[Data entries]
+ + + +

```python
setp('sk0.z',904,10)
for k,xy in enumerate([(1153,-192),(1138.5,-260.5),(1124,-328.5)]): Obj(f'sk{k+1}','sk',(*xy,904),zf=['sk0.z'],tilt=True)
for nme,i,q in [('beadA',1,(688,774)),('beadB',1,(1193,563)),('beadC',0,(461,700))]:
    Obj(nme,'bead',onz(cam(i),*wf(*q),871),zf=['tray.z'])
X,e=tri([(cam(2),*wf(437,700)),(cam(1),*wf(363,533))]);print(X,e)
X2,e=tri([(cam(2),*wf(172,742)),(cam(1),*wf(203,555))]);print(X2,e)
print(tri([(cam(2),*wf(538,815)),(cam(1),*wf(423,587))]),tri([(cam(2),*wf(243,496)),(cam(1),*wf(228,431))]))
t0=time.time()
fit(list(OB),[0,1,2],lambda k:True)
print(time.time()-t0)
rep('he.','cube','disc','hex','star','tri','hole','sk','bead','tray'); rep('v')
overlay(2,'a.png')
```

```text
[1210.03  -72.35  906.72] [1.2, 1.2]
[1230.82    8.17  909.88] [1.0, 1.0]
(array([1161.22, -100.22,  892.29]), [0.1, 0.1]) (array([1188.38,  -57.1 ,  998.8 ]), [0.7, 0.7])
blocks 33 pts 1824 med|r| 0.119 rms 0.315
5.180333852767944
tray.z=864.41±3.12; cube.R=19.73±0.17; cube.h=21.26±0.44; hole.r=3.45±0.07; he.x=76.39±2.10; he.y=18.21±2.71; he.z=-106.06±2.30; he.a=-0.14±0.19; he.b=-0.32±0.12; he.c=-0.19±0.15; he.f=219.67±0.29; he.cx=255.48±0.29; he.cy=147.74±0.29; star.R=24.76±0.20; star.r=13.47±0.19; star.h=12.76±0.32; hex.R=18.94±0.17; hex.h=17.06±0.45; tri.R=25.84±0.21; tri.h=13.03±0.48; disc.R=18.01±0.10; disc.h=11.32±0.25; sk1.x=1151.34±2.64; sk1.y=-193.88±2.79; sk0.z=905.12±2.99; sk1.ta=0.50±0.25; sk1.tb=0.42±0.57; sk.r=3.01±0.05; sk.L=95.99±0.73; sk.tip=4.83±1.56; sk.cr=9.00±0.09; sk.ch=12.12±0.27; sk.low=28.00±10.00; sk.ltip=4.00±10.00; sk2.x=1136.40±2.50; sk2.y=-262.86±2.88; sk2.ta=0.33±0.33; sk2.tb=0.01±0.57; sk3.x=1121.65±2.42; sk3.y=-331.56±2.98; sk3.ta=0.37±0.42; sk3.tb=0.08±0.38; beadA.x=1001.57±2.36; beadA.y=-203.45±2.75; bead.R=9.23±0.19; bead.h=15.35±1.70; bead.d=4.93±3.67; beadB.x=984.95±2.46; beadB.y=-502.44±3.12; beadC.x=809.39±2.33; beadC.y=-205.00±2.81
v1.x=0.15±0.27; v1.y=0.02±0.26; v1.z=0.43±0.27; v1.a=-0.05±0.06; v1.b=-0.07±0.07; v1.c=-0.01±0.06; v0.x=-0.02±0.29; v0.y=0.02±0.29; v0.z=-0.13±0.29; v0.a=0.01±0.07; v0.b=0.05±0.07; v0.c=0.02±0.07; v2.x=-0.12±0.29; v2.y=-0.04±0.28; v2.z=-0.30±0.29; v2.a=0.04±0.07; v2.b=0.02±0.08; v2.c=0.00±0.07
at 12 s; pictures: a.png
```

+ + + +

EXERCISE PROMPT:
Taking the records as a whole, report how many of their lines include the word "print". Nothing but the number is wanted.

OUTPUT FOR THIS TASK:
4